Decatur Herald & Review

AP Member Exchange

DECATUR, Ill. — Otiyuna Franklin’s experiences as a parent mentor at French Academy have opened her eyes to a career path. She’s working toward becoming a teaching assistant.

“My interest in doing this is because when I was growing up, I didn’t have anybody to push me or help me,” said Franklin, mother of Amir, a first-grader.

Franklin said it’s important for students in kindergarten through third grade to have instilled in their minds the rhythm of math and reading. If that’s done within the first years of school, “they’re going to be, ‘Let me get my work done and go on about my business and then I can have play time,'” she said.

The statewide Parent Mentor Program, which is administered locally by the Decatur Family YMCA, has established two pilot sites in Decatur — French Academy and South Shores School. With the help of parent liaisons at the buildings, Jacqui Hupp, youth development director at the Decatur Family YMCA, and JoDee Crocker, a French Academy parent, recruited parents to agree to come to the school two hours daily to work with the children directly and assist teachers.

The program began in Chicago in 1995 and has grown to 650 classrooms, including Decatur, which is the first community its size to participate. East St. Louis has a similar program, but no other downstate districts, as yet, have been enrolled. If Decatur’s grant is renewed for next year, the program could expand to other schools. The state Legislature allocated $2 million for the program in 2018 through the Illinois State Board of Education.

“The parents are actually working with the teachers on the lessons, hands-on,” Hupp said. “They’re not stapling papers or running back and forth to the bathroom. They’re doing the work and engaging with the kids.”

If the parents complete the training they undergo prior to the program plus 100 hours in the classroom with children, they will receive a $500 stipend. The parents must have a child at the school where they work, but they cannot be in their own child’s classroom.

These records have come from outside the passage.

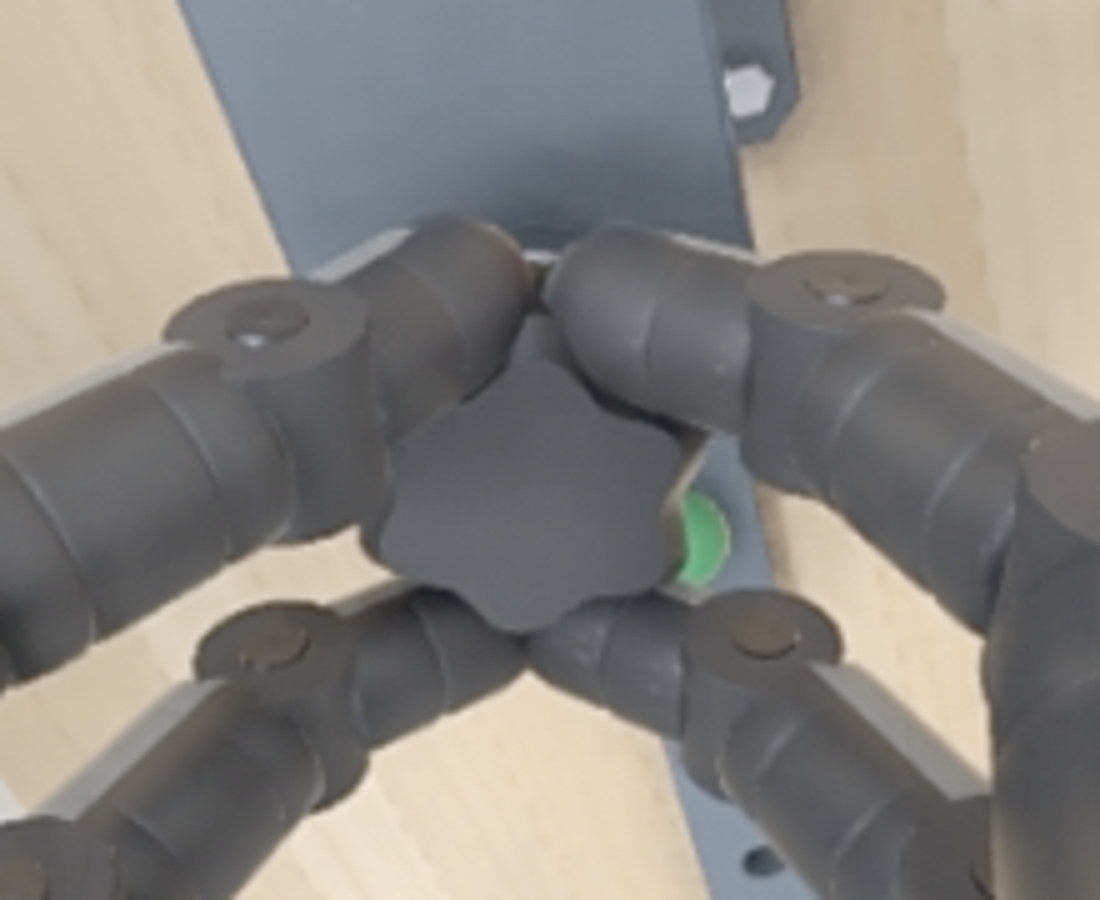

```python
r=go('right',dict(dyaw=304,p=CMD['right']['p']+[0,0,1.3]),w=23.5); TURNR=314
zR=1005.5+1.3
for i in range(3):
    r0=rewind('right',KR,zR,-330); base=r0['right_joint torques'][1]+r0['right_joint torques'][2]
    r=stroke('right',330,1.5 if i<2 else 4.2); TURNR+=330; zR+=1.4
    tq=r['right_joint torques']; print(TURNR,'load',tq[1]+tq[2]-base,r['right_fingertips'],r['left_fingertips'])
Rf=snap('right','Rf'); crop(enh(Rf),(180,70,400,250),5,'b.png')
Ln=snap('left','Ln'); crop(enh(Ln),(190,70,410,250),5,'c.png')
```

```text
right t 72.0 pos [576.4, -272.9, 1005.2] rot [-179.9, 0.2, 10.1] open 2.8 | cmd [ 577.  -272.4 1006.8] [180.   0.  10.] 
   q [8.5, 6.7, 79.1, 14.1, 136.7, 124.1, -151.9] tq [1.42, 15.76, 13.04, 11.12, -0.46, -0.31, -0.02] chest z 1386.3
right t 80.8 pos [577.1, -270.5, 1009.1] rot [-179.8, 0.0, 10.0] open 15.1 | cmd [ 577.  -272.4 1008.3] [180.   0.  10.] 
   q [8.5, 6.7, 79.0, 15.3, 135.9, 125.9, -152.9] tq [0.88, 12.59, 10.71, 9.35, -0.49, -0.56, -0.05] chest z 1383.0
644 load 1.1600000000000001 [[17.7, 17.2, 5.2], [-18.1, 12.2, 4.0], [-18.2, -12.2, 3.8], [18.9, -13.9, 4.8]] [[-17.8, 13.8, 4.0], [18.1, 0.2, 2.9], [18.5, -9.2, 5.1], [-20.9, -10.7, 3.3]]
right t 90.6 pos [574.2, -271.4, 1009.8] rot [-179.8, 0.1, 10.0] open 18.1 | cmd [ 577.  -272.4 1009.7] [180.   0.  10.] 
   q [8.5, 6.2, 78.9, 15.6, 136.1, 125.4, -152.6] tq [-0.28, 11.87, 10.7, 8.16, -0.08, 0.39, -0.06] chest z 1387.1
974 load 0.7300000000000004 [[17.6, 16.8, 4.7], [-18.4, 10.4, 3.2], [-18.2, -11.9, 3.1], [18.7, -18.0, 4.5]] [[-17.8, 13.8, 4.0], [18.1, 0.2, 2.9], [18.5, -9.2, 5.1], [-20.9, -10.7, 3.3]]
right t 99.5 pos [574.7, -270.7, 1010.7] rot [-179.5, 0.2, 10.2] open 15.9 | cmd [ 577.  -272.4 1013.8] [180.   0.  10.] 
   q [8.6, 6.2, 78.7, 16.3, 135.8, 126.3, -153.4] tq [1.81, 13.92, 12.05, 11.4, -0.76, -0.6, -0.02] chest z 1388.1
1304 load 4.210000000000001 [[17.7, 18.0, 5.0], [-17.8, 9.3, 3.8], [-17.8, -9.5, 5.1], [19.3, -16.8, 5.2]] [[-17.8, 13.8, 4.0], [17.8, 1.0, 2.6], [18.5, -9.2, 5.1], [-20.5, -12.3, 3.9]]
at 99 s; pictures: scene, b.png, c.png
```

The process to be accepted is stringent. Parents must pass a tuberculosis test, provide proof of income and a photo identification, participate in all the training sessions — which include weekly workshops in addition to the initial training — and sign an agreement that they will fulfill all the requirements of the program.

“It’s bridging the gap between school and home,” Crocker said. “The teachers understand where the parents are coming from, and the parents understand the school better.”

She said some parents are intimidated about coming to the school for parent-teacher meetings or to volunteer, and the parent mentor program is one way to help them feel comfortable, which is good for their kids, too.

Franklin said her son loves having her in the building, and when he sees her in the hallway, he has to tell her everything he’s been doing all day.

The Crockers have three children at French — Noah, in sixth grade; Kallissa in fourth; and Malachi, a kindergartner. Not only does Crocker help run the program, her husband, Jonathan, is one of the parent mentors.

“I just enjoy being able to help the kids and see them grow and change,” Jonathan Crocker said. “(My role) is to assist the kids with the learning process, do some one-on-one with them so I can help them. We’ll go outside (the classroom) and go through so they’re working one-on-one and not in the big group.”

He said he learned in the training how to ask leading questions to help the child grasp concepts without giving the child the answers. The point is to help children learn to find the answers themselves.

Hupp visits Chicago regularly, where the program started, to get further training, and the more she learns, the more impressed with it she is, she said.

“Of course, it’s all about funding, too,” she said. “They told us to talk to our legislators if we want to expand this beyond the two schools (in Decatur).”